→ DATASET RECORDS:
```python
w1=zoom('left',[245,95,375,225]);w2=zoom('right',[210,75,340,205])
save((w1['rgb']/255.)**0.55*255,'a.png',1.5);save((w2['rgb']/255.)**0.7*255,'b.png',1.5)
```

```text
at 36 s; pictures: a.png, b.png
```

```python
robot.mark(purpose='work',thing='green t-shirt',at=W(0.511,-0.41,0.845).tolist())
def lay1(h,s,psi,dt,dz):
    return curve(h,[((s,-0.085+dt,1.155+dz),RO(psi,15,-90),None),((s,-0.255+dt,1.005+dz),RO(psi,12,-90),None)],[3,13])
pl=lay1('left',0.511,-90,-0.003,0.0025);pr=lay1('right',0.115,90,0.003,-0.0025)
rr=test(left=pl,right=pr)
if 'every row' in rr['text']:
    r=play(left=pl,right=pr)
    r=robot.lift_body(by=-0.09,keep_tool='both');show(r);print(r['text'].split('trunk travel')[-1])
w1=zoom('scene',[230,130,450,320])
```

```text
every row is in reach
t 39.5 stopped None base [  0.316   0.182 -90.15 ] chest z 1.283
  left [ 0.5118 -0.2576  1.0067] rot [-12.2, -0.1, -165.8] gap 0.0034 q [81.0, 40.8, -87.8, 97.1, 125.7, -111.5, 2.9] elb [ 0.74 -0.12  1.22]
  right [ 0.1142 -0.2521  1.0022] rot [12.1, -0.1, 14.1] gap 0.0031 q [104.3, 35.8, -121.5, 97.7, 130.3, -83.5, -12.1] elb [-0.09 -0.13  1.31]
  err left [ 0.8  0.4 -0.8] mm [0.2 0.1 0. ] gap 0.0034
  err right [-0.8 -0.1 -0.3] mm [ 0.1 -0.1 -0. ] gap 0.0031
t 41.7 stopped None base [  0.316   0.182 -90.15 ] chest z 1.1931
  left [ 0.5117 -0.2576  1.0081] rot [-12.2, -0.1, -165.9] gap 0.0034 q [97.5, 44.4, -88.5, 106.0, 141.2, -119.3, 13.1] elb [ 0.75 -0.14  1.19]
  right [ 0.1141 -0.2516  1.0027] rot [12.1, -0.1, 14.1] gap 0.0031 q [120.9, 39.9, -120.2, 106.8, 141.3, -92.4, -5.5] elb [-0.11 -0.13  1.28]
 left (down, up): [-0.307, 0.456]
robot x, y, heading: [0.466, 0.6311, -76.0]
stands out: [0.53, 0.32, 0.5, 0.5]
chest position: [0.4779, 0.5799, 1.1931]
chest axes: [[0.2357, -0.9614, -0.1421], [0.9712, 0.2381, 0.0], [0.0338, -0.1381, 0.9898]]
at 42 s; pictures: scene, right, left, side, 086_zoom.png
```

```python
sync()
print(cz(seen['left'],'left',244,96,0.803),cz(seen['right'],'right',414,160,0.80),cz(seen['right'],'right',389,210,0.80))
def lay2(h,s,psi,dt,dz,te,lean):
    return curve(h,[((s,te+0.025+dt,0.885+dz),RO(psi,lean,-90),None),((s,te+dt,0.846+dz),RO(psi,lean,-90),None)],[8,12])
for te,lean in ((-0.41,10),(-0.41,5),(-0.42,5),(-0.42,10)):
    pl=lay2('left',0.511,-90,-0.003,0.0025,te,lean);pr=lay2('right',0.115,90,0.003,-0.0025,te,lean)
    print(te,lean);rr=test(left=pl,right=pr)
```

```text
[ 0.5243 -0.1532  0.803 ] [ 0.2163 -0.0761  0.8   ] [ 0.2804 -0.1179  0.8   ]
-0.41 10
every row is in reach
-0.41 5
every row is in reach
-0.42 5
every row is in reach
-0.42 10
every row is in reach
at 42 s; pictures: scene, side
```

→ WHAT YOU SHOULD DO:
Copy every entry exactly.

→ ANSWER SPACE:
```python
w1=zoom('left',[245,95,375,225]);w2=zoom('right',[210,75,340,205])
save((w1['rgb']/255.)**0.55*255,'a.png',1.5);save((w2['rgb']/255.)**0.7*255,'b.png',1.5)
```

```text
at 36 s; pictures: a.png, b.png
```

```python
robot.mark(purpose='work',thing='green t-shirt',at=W(0.511,-0.41,0.845).tolist())
def lay1(h,s,psi,dt,dz):
    return curve(h,[((s,-0.085+dt,1.155+dz),RO(psi,15,-90),None),((s,-0.255+dt,1.005+dz),RO(psi,12,-90),None)],[3,13])
pl=lay1('left',0.511,-90,-0.003,0.0025);pr=lay1('right',0.115,90,0.003,-0.0025)
rr=test(left=pl,right=pr)
if 'every row' in rr['text']:
    r=play(left=pl,right=pr)
    r=robot.lift_body(by=-0.09,keep_tool='both');show(r);print(r['text'].split('trunk travel')[-1])
w1=zoom('scene',[230,130,450,320])
```

```text
every row is in reach
t 39.5 stopped None base [  0.316   0.182 -90.15 ] chest z 1.283
  left [ 0.5118 -0.2576  1.0067] rot [-12.2, -0.1, -165.8] gap 0.0034 q [81.0, 40.8, -87.8, 97.1, 125.7, -111.5, 2.9] elb [ 0.74 -0.12  1.22]
  right [ 0.1142 -0.2521  1.0022] rot [12.1, -0.1, 14.1] gap 0.0031 q [104.3, 35.8, -121.5, 97.7, 130.3, -83.5, -12.1] elb [-0.09 -0.13  1.31]
  err left [ 0.8  0.4 -0.8] mm [0.2 0.1 0. ] gap 0.0034
  err right [-0.8 -0.1 -0.3] mm [ 0.1 -0.1 -0. ] gap 0.0031
t 41.7 stopped None base [  0.316   0.182 -90.15 ] chest z 1.1931
  left [ 0.5117 -0.2576  1.0081] rot [-12.2, -0.1, -165.9] gap 0.0034 q [97.5, 44.4, -88.5, 106.0, 141.2, -119.3, 13.1] elb [ 0.75 -0.14  1.19]
  right [ 0.1141 -0.2516  1.0027] rot [12.1, -0.1, 14.1] gap 0.0031 q [120.9, 39.9, -120.2, 106.8, 141.3, -92.4, -5.5] elb [-0.11 -0.13  1.28]
 left (down, up): [-0.307, 0.456]
robot x, y, heading: [0.466, 0.6311, -76.0]
stands out: [0.53, 0.32, 0.5, 0.5]
chest position: [0.4779, 0.5799, 1.1931]
chest axes: [[0.2357, -0.9614, -0.1421], [0.9712, 0.2381, 0.0], [0.0338, -0.1381, 0.9898]]
at 42 s; pictures: scene, right, left, side, 086_zoom.png
```

```python
sync()
print(cz(seen['left'],'left',244,96,0.803),cz(seen['right'],'right',414,160,0.80),cz(seen['right'],'right',389,210,0.80))
def lay2(h,s,psi,dt,dz,te,lean):
    return curve(h,[((s,te+0.025+dt,0.885+dz),RO(psi,lean,-90),None),((s,te+dt,0.846+dz),RO(psi,lean,-90),None)],[8,12])
for te,lean in ((-0.41,10),(-0.41,5),(-0.42,5),(-0.42,10)):
    pl=lay2('left',0.511,-90,-0.003,0.0025,te,lean);pr=lay2('right',0.115,90,0.003,-0.0025,te,lean)
    print(te,lean);rr=test(left=pl,right=pr)
```

```text
[ 0.5243 -0.1532  0.803 ] [ 0.2163 -0.0761  0.8   ] [ 0.2804 -0.1179  0.8   ]
-0.41 10
every row is in reach
-0.41 5
every row is in reach
-0.42 5
every row is in reach
-0.42 10
every row is in reach
at 42 s; pictures: scene, side
```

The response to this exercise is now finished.